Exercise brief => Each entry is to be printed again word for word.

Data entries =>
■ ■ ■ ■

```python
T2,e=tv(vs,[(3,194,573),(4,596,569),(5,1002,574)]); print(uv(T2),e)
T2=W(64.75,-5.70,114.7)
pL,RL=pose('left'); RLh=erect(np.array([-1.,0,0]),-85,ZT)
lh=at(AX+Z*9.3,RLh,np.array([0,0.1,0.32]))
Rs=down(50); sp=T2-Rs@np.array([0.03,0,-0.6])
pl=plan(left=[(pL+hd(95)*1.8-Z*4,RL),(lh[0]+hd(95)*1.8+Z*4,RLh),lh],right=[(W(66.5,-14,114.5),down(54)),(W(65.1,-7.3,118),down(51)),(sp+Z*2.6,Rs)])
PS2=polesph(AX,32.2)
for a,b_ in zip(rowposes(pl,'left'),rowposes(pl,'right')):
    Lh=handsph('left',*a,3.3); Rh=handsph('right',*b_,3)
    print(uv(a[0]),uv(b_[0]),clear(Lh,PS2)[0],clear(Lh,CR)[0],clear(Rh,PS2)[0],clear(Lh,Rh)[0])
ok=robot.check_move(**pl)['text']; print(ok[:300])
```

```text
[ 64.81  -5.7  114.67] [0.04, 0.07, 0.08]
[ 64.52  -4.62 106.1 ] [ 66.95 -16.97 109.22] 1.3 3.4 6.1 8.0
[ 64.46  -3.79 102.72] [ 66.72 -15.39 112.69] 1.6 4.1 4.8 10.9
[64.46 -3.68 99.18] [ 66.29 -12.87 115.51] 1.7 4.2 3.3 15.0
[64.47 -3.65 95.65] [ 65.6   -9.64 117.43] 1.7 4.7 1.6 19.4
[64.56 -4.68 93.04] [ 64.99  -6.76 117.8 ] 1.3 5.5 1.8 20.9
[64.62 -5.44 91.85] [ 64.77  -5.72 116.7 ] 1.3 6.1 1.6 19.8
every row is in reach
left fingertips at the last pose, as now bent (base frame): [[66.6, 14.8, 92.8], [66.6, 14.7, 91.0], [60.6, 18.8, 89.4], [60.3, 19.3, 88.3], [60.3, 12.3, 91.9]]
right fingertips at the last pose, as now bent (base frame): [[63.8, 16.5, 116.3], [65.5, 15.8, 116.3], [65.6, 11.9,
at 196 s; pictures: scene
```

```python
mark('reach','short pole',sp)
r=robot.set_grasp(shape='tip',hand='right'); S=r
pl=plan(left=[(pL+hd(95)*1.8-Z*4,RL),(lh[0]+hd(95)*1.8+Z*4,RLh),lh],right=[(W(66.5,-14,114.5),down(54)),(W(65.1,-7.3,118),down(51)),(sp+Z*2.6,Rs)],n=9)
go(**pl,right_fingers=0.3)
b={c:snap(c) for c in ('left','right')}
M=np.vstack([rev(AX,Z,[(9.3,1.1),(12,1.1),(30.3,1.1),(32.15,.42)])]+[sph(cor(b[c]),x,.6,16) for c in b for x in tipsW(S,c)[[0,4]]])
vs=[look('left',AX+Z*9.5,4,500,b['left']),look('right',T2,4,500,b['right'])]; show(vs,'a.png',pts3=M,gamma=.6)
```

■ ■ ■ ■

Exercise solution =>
```python
T2,e=tv(vs,[(3,194,573),(4,596,569),(5,1002,574)]); print(uv(T2),e)
T2=W(64.75,-5.70,114.7)
pL,RL=pose('left'); RLh=erect(np.array([-1.,0,0]),-85,ZT)
lh=at(AX+Z*9.3,RLh,np.array([0,0.1,0.32]))
Rs=down(50); sp=T2-Rs@np.array([0.03,0,-0.6])
pl=plan(left=[(pL+hd(95)*1.8-Z*4,RL),(lh[0]+hd(95)*1.8+Z*4,RLh),lh],right=[(W(66.5,-14,114.5),down(54)),(W(65.1,-7.3,118),down(51)),(sp+Z*2.6,Rs)])
PS2=polesph(AX,32.2)
for a,b_ in zip(rowposes(pl,'left'),rowposes(pl,'right')):
    Lh=handsph('left',*a,3.3); Rh=handsph('right',*b_,3)
    print(uv(a[0]),uv(b_[0]),clear(Lh,PS2)[0],clear(Lh,CR)[0],clear(Rh,PS2)[0],clear(Lh,Rh)[0])
ok=robot.check_move(**pl)['text']; print(ok[:300])
```

```text
[ 64.81  -5.7  114.67] [0.04, 0.07, 0.08]
[ 64.52  -4.62 106.1 ] [ 66.95 -16.97 109.22] 1.3 3.4 6.1 8.0
[ 64.46  -3.79 102.72] [ 66.72 -15.39 112.69] 1.6 4.1 4.8 10.9
[64.46 -3.68 99.18] [ 66.29 -12.87 115.51] 1.7 4.2 3.3 15.0
[64.47 -3.65 95.65] [ 65.6   -9.64 117.43] 1.7 4.7 1.6 19.4
[64.56 -4.68 93.04] [ 64.99  -6.76 117.8 ] 1.3 5.5 1.8 20.9
[64.62 -5.44 91.85] [ 64.77  -5.72 116.7 ] 1.3 6.1 1.6 19.8
every row is in reach
left fingertips at the last pose, as now bent (base frame): [[66.6, 14.8, 92.8], [66.6, 14.7, 91.0], [60.6, 18.8, 89.4], [60.3, 19.3, 88.3], [60.3, 12.3, 91.9]]
right fingertips at the last pose, as now bent (base frame): [[63.8, 16.5, 116.3], [65.5, 15.8, 116.3], [65.6, 11.9,
at 196 s; pictures: scene
```

```python
mark('reach','short pole',sp)
r=robot.set_grasp(shape='tip',hand='right'); S=r
pl=plan(left=[(pL+hd(95)*1.8-Z*4,RL),(lh[0]+hd(95)*1.8+Z*4,RLh),lh],right=[(W(66.5,-14,114.5),down(54)),(W(65.1,-7.3,118),down(51)),(sp+Z*2.6,Rs)],n=9)
go(**pl,right_fingers=0.3)
b={c:snap(c) for c in ('left','right')}
M=np.vstack([rev(AX,Z,[(9.3,1.1),(12,1.1),(30.3,1.1),(32.15,.42)])]+[sph(cor(b[c]),x,.6,16) for c in b for x in tipsW(S,c)[[0,4]]])
vs=[look('left',AX+Z*9.5,4,500,b['left']),look('right',T2,4,500,b['right'])]; show(vs,'a.png',pts3=M,gamma=.6)
```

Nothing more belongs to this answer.